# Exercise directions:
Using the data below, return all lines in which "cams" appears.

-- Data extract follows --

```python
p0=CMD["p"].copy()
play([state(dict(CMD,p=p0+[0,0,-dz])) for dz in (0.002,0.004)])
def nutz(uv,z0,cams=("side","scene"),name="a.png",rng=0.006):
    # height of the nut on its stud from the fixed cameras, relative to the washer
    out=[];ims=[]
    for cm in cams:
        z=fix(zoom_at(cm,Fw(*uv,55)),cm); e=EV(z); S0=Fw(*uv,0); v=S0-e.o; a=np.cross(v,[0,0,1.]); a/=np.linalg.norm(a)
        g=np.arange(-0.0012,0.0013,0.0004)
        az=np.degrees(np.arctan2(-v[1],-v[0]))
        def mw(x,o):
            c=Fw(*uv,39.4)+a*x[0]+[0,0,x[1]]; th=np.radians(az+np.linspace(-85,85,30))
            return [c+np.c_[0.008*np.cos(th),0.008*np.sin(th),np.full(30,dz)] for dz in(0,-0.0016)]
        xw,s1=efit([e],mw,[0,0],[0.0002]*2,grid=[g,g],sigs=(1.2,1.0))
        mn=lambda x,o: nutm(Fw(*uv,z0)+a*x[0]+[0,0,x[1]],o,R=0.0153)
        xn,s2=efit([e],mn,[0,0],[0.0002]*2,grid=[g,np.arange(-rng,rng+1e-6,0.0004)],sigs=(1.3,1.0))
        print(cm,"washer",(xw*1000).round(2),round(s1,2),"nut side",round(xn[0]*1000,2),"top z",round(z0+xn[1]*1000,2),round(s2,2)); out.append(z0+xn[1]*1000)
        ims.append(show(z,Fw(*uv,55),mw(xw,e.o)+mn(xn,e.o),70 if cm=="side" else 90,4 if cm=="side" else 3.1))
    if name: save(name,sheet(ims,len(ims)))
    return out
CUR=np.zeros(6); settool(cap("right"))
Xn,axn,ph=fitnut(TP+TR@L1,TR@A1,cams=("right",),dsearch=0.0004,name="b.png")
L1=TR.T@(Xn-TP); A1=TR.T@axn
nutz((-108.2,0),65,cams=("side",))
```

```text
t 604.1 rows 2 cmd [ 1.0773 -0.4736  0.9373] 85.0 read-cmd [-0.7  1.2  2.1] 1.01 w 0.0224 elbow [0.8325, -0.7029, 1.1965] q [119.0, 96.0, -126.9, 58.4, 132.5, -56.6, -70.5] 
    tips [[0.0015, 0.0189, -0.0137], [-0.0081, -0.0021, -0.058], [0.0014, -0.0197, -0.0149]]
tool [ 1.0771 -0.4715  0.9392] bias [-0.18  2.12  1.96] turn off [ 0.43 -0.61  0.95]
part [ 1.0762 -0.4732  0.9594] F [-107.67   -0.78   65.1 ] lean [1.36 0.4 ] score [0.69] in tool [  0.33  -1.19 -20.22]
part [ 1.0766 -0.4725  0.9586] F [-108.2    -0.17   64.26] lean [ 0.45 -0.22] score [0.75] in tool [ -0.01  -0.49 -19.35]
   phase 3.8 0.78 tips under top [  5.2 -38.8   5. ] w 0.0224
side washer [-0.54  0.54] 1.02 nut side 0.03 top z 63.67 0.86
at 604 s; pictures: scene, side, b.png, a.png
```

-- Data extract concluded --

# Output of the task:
def nutz(uv,z0,cams=("side","scene"),name="a.png",rng=0.006):
    for cm in cams:
Xn,axn,ph=fitnut(TP+TR@L1,TR@A1,cams=("right",),dsearch=0.0004,name="b.png")
nutz((-108.2,0),65,cams=("side",))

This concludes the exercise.